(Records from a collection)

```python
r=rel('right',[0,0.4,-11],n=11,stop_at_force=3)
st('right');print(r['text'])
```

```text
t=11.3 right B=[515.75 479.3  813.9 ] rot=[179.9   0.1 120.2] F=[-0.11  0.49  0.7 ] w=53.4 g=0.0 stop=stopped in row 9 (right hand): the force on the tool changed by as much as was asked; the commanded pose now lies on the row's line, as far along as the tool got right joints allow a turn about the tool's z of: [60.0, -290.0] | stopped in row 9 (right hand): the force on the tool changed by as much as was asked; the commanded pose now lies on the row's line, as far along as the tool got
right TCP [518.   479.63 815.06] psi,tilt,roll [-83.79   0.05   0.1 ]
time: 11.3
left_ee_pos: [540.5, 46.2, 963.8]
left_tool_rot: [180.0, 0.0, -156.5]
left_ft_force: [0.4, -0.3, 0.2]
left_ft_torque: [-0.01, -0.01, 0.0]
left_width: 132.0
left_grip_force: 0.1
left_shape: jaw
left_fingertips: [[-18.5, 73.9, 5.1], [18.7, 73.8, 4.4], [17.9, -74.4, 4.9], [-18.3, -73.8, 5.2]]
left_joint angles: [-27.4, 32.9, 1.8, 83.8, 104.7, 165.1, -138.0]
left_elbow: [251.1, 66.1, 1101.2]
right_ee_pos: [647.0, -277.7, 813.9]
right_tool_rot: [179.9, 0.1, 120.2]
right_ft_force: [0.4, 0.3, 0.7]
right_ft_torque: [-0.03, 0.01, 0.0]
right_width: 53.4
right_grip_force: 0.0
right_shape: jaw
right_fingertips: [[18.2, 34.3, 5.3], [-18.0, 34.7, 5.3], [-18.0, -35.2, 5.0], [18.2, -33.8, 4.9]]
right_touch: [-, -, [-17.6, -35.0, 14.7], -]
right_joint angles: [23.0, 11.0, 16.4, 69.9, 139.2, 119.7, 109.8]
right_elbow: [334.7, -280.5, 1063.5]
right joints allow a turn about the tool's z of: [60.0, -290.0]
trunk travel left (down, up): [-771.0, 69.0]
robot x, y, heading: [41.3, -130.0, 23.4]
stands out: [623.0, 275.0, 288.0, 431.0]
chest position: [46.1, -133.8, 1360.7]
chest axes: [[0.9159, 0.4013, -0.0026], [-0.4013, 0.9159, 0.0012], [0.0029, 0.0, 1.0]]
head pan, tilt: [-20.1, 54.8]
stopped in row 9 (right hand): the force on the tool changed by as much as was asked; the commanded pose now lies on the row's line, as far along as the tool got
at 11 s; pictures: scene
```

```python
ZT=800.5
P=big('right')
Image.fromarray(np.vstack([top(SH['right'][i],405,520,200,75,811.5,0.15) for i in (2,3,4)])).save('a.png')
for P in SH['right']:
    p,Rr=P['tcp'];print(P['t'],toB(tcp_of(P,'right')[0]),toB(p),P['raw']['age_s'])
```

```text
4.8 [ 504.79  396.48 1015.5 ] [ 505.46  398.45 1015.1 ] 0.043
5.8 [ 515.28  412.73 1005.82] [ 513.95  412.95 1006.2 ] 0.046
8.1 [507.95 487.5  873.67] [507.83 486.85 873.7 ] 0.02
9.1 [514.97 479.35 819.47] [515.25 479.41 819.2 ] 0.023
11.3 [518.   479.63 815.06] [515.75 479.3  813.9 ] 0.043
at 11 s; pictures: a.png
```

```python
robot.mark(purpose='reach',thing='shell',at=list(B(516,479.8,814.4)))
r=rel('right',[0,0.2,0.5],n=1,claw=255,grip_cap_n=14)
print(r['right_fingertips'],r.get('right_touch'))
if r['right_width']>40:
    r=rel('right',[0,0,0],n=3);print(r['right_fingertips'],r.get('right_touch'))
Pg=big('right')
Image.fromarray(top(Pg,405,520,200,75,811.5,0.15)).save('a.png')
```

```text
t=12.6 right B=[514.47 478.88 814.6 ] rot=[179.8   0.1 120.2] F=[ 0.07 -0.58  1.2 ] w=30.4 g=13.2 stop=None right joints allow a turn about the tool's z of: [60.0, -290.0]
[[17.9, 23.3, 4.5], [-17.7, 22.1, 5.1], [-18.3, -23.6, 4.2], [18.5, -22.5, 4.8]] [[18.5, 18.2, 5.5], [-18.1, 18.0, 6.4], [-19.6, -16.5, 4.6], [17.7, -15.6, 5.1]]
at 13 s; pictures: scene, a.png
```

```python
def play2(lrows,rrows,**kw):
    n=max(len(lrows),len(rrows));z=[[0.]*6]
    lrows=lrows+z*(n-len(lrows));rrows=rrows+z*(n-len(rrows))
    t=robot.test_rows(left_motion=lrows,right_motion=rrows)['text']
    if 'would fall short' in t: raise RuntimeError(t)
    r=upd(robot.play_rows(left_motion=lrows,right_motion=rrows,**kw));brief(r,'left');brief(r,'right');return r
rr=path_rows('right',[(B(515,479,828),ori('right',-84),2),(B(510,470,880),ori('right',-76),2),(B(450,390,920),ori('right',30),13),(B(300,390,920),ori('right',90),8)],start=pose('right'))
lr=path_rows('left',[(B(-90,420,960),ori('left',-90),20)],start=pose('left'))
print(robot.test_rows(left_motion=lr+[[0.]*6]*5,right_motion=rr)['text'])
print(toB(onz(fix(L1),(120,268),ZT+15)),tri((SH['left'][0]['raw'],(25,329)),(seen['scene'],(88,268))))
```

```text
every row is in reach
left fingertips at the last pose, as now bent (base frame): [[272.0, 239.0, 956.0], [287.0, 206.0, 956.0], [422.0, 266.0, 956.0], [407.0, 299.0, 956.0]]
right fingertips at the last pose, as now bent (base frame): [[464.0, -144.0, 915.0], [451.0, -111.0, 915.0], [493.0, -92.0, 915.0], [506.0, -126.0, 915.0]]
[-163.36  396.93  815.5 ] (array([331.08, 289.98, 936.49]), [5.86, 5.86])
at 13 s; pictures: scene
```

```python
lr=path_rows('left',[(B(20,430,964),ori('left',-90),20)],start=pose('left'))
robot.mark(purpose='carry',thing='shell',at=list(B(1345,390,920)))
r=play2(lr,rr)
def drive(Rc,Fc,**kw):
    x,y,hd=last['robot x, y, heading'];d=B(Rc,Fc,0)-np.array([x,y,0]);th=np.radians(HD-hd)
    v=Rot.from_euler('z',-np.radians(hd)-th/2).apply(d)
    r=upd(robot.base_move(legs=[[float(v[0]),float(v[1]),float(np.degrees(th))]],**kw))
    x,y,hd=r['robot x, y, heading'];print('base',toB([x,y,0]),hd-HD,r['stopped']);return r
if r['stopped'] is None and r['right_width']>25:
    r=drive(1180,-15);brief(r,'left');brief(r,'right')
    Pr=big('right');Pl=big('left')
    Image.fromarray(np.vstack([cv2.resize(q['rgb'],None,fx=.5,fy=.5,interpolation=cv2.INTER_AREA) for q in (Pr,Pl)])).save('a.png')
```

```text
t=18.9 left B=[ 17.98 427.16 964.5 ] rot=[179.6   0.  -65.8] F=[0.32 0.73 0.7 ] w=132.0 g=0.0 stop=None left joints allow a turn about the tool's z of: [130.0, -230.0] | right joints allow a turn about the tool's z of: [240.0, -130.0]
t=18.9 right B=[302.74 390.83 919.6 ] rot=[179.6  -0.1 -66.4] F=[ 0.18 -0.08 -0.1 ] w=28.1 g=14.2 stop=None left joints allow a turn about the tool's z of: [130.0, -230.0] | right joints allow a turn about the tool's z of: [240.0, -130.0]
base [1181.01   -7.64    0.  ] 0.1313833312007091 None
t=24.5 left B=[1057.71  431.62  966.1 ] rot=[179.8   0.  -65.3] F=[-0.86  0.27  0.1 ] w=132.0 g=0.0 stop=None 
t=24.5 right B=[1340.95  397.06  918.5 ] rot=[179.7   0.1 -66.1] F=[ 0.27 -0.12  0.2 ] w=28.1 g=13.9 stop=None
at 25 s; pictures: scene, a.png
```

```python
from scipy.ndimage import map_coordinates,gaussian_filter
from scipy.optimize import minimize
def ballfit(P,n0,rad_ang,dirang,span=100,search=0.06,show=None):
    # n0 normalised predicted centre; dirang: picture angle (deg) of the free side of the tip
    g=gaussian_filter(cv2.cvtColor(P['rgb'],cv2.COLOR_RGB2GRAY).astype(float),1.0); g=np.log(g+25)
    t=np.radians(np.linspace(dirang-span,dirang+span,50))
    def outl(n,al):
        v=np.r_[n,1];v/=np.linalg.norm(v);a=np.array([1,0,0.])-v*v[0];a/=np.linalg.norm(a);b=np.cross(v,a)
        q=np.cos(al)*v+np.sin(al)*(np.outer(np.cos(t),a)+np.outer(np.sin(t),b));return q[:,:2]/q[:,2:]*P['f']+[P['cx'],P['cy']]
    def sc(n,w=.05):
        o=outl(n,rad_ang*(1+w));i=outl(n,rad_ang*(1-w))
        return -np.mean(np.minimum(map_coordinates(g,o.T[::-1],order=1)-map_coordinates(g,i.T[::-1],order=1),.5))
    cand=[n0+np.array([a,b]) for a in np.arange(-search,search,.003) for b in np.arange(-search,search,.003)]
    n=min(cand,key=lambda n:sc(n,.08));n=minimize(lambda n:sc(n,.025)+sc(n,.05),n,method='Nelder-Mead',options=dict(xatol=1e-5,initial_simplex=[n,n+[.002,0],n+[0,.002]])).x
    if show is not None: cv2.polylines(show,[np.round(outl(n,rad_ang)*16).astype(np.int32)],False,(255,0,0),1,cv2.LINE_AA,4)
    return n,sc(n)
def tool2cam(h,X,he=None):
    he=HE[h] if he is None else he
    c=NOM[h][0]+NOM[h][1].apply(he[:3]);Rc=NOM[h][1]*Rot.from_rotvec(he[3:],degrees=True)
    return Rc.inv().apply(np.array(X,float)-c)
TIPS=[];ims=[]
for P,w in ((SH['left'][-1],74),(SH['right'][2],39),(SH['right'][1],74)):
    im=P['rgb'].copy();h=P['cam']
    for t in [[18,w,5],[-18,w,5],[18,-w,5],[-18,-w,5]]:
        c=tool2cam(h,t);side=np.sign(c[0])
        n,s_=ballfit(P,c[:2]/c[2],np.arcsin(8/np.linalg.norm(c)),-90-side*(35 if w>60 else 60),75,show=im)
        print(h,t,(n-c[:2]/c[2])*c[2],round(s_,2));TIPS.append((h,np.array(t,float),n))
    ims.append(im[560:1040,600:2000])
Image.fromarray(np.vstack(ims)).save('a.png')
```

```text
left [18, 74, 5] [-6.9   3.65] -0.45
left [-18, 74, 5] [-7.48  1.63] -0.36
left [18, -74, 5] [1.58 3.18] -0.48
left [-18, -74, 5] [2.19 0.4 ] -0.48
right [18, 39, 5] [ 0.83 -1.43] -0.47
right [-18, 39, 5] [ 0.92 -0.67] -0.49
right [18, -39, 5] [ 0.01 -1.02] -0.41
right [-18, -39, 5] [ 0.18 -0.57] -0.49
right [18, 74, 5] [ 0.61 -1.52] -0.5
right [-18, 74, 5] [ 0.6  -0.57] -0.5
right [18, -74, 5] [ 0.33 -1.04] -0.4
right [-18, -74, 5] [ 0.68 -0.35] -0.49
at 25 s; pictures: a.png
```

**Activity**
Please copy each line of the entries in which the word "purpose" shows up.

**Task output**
robot.mark(purpose='reach',thing='shell',at=list(B(516,479.8,814.4)))
robot.mark(purpose='carry',thing='shell',at=list(B(1345,390,920)))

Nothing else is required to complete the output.